Разумеется, это вызывало не просто неприятие, но неприкрытую злобу со стороны реакционной части политического и бюрократического истеблишмента. Особенно остро обвинения в адрес «Вышки» начали звучать после аннексии Крыма и оккупации Россией части восточных областей Украины. В 2014 году скандально известный телеведущий Владимир Соловьев публично заявлял: «Они абсолютно откровенно здесь разжигают, де-факто готовят такое майдановское подполье и являются той самой пятой колонной. <…> Почему мы терпим существование таких организованных террористических группировок под эгидой политфака Высшей школы экономики?» То был неприкрытый намек: Соловьев, как известно, транслирует мнение весьма влиятельных людей в Кремле и около него.

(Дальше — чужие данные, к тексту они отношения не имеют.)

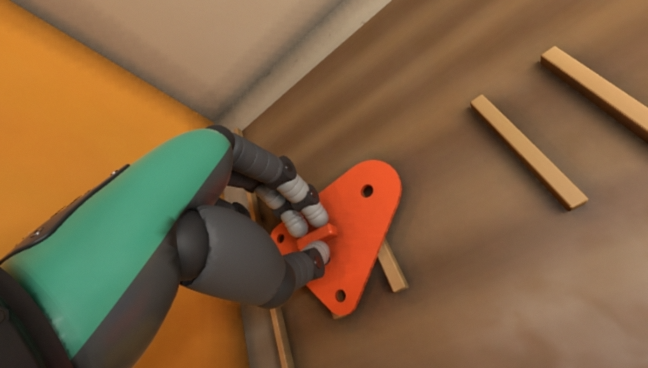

Руководство ВШЭ, в том числе ректор Ярослав Кузьминов, восприняло сигнал. Интеллектуальная атмосфера в «Вышке» стала заметно меняться. С одной стороны, из университета начали выдавливать преподавателей, позволявших себе свободомыслие и критические высказывания по различным проблемам российской действительности. Одной из первых жертв стал профессор Гасан Гусейнов. Травля начались, когда он не без оснований назвал язык массовых российских СМИ «клоачным». За последние несколько лет «Вышку» также были вынуждены покинуть проработавшая в ее стенах более десяти лет основатель Amnesty International — Россия Елена Памфилова, один из самых известных российских социологов Александр Кынев, известный журналист Евгения Альбац, юрист и адвокат Елена Лукьянова. И их коллеги, чьи имена не звучат, возможно, так громко, но чей вклад в воспитание нового поколения мыслящих молодых людей был неоценим. В частных беседах сотрудники ВШЭ говорят, что чистку возглавляет проректор Валерия Касамара.

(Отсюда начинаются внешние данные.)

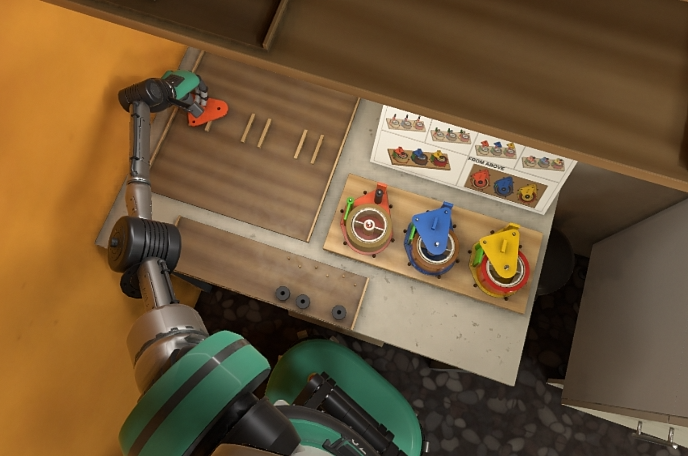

Гонения затронули не только преподавательский состав, но и студентов. Так, в сентябре этого года к учебе в магистратуре не был допущен перспективный молодой ученый и оппозиционер Егор Жуков, незаконно преследовавшийся властью за участие в протестных акциях. Заявленный и уже оплаченный им курс просто закрыли.

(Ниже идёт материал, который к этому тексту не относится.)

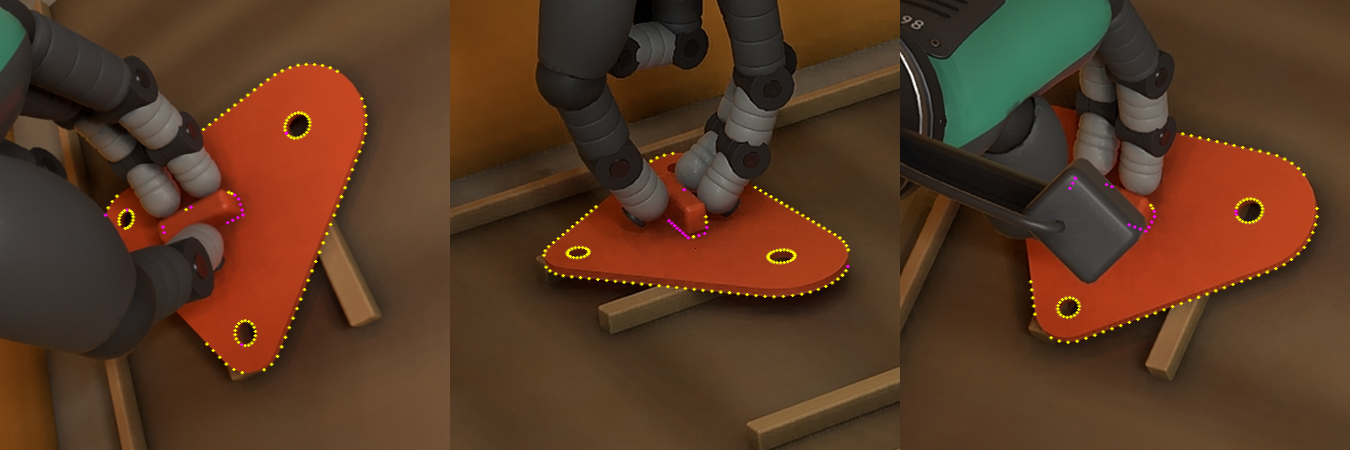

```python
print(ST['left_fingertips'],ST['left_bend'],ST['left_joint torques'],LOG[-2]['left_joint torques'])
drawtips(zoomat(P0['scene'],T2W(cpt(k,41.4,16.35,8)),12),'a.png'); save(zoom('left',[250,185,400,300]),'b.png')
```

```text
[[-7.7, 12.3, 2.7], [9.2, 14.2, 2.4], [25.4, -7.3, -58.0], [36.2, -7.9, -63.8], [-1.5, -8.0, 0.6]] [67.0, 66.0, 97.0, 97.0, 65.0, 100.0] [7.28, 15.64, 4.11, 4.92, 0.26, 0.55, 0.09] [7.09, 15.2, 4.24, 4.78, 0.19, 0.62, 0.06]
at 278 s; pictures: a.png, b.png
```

С другой стороны, шел параллельный процесс. К работе в ВШЭ стали привлекать людей, определенно лояльных власти. Помимо руководителя Центра политической конъюнктуры и ближайшего соратника Владислава Суркова Алексея Чеснакова в университет пришли его заместитель Олег Игнатов; политический консультант и советник, плотно сотрудничающий с администрацией президента, Олег Матвейчев; в недавнем прошлом заместитель руководителя представительства Россотрудничества в Чехии Олег Солодухин.
Руководство университета в оправдание своих действий заявляет: «Вы хотите, чтобы убрали Кузьминова и на его место прислали какого-нибудь дуболома?!» Звучит неубедительно. Советский опыт показывает, что дуболома все равно рано или поздно пришлют.